Geithner's paternal grandfather, Paul Herman Geithner (1902–1972), emigrated with his parents from the German town of Zeulenroda to Philadelphia in 1908. His father, Peter F. Geithner, was the director of the Asia program at the Ford Foundation in New York in the 1990s. During the early 1980s, Peter Geithner oversaw the Ford Foundation's microfinance programs in Indonesia being developed by Ann Dunham Soetoro, President Barack Obama's mother, and they met in person at least once. Timothy Geithner's mother, Deborah Moore Geithner, is a pianist and piano teacher in Orleans, Massachusetts where his parents currently reside. Geithner's maternal grandfather, Charles F. Moore, was an adviser to President Dwight D. Eisenhower and served as Vice President of Public Relations from 1952-1964 for Ford Motor Company.

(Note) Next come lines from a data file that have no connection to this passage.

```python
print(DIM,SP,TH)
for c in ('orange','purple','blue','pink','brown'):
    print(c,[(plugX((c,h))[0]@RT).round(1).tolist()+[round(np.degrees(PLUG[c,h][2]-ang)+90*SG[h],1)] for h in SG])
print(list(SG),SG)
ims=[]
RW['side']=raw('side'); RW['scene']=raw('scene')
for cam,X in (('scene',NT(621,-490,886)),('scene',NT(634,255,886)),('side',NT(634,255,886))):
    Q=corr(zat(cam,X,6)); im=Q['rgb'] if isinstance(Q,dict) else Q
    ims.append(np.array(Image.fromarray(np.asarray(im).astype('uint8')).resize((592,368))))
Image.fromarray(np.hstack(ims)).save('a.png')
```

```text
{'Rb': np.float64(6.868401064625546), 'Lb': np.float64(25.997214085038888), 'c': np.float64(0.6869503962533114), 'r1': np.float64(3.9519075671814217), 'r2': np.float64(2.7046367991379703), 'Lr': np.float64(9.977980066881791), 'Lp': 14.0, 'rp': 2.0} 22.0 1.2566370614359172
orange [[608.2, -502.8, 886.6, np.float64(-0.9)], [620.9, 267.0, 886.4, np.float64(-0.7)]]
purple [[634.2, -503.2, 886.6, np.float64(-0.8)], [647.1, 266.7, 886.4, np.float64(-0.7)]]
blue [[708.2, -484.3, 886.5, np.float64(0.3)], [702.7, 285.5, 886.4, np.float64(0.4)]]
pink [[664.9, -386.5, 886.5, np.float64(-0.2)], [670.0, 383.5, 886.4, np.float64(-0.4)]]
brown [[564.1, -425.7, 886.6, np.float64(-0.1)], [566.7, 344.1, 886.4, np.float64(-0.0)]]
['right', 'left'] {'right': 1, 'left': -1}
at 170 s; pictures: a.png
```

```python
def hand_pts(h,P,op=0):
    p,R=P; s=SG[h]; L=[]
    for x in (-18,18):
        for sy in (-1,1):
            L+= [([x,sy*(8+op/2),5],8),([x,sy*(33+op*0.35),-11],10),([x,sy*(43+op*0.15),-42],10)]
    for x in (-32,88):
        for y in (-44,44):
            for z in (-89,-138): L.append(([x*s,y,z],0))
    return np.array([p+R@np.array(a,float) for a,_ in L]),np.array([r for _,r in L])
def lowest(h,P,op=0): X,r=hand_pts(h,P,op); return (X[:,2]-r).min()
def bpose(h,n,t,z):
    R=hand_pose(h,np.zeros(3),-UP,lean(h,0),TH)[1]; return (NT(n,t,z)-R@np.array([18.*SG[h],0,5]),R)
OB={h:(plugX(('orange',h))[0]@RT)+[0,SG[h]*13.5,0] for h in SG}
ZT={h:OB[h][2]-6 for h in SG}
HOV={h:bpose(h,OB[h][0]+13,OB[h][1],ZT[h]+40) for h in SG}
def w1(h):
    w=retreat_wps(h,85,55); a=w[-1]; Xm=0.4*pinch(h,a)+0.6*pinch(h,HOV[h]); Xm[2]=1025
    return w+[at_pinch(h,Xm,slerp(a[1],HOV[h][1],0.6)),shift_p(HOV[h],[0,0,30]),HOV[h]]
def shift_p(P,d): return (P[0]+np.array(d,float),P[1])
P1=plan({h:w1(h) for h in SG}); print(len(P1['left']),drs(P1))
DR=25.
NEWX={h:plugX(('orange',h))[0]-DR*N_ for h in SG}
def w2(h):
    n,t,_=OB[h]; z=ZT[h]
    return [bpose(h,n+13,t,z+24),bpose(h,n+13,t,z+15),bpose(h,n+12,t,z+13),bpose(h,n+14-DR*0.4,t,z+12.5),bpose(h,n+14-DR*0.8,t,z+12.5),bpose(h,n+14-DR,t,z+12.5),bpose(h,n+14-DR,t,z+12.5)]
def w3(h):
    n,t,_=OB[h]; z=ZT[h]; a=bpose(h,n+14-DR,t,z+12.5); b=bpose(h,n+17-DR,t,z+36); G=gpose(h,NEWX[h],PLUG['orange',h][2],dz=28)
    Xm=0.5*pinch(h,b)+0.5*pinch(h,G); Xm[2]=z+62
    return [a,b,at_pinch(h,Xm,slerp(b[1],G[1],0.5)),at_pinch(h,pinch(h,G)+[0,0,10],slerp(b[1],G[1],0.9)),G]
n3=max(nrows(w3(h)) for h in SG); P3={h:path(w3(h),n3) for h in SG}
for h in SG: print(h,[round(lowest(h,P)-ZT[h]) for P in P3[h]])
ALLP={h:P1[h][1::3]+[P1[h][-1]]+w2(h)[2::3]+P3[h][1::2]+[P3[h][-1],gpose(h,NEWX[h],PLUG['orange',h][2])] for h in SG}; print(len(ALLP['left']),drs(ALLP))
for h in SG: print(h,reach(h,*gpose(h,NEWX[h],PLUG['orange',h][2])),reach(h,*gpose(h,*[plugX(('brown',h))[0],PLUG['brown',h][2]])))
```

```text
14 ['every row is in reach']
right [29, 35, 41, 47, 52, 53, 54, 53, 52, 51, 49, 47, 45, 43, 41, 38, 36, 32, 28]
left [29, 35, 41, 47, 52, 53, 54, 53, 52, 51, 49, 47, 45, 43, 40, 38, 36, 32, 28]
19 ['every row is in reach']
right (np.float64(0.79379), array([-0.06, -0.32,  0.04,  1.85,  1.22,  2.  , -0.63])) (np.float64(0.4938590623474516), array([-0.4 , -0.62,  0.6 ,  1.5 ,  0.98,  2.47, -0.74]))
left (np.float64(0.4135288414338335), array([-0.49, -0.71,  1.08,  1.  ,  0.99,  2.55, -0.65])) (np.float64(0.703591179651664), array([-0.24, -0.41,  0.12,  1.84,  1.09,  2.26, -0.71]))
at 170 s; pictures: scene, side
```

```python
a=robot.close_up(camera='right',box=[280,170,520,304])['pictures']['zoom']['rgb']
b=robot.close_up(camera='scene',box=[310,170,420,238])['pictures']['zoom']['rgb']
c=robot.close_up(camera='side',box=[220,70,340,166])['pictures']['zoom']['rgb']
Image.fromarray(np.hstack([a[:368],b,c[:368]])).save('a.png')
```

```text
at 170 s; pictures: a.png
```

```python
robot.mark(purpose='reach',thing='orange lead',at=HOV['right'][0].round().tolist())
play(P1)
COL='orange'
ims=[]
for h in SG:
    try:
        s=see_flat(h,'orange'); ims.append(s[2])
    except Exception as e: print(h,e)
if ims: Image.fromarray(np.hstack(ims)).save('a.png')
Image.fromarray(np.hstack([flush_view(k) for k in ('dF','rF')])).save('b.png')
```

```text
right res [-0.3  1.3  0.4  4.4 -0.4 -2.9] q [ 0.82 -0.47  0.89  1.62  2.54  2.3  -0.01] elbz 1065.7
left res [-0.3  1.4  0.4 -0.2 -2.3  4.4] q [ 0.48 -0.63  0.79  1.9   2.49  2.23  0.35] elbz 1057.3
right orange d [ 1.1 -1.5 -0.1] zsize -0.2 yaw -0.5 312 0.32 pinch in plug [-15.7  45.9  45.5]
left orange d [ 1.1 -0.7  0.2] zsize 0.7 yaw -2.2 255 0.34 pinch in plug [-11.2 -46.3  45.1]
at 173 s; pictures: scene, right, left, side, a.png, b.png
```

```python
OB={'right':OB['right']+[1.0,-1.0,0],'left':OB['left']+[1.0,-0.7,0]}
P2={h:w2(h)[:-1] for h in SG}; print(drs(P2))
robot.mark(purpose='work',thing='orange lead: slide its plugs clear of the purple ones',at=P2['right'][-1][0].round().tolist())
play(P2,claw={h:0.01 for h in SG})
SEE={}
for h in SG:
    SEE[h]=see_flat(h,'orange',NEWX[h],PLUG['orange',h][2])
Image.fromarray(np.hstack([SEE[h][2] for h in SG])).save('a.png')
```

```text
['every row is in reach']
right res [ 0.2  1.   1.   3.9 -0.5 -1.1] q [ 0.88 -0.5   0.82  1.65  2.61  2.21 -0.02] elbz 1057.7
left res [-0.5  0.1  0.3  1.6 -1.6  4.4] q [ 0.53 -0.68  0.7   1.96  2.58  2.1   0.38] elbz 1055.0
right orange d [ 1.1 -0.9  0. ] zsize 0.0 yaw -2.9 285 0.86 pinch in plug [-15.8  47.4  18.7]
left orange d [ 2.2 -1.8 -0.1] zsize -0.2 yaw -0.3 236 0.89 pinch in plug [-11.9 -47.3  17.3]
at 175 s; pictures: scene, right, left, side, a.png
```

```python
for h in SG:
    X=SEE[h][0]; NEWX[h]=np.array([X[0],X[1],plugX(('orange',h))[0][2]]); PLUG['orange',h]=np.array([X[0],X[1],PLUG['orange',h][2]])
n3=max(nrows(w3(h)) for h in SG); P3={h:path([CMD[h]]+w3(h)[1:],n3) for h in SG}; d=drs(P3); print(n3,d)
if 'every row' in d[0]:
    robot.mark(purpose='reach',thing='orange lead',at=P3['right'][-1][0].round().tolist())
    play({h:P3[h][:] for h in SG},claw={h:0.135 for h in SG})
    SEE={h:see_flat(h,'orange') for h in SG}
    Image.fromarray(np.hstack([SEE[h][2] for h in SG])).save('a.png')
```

Geithner believes along with Henry Paulson, that the United States Department of the Treasury needs new authority to experiment with responses to the financial crisis of 2007–2010. On November 24, 2008, then-President-elect Barack Obama announced his intention to nominate Geithner to be Treasury Secretary.
In a statement to the Senate Finance Committee, Geithner called the tax issues "careless", "avoidable" and "unintentional" errors, and he said he wanted to "apologize to the committee for putting you in the position of having to spend so much time on these issues". The Obama campaign stated that Geithner was advised by his accountant that he did not owe any taxes beyond those assessed by the IRS following the 2006 audit. Geithner said at the hearing that he had always believed he was an employee, not a self-employed contractor, while serving at the IMF.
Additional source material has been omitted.